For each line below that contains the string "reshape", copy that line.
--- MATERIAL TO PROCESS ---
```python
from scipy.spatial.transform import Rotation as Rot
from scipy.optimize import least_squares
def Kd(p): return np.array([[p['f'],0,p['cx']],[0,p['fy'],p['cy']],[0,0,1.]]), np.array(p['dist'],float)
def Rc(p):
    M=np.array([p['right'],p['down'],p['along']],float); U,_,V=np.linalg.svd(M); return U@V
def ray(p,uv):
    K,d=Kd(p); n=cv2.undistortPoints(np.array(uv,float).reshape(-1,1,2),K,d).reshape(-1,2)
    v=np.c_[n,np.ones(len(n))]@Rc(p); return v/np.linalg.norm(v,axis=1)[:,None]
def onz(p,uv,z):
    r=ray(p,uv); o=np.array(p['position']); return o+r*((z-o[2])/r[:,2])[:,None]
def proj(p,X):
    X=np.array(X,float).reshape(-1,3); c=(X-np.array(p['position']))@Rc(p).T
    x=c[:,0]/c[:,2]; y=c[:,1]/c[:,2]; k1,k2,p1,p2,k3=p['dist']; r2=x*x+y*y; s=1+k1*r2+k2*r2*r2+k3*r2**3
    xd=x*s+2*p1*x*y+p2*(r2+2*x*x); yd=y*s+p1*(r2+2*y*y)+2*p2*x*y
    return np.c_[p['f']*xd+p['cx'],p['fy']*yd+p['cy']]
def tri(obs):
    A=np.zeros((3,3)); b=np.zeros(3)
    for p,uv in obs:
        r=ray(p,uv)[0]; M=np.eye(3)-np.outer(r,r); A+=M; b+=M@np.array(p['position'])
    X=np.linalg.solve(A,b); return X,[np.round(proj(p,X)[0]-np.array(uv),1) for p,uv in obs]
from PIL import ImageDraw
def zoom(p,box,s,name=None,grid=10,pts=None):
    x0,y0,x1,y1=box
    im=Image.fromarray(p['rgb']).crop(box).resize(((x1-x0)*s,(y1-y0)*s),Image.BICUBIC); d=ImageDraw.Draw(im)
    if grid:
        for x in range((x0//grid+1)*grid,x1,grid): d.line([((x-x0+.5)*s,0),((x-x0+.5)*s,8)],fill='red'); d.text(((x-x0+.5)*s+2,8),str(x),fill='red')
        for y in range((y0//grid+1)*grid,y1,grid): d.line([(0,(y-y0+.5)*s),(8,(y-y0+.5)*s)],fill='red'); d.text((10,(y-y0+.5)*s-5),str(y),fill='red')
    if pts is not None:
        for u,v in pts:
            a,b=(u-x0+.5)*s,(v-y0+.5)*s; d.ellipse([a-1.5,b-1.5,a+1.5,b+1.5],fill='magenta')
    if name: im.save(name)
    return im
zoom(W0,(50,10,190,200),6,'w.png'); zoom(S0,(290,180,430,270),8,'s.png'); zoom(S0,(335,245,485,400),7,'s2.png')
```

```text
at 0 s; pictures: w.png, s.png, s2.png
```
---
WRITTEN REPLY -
    K,d=Kd(p); n=cv2.undistortPoints(np.array(uv,float).reshape(-1,1,2),K,d).reshape(-1,2)
    X=np.array(X,float).reshape(-1,3); c=(X-np.array(p['position']))@Rc(p).T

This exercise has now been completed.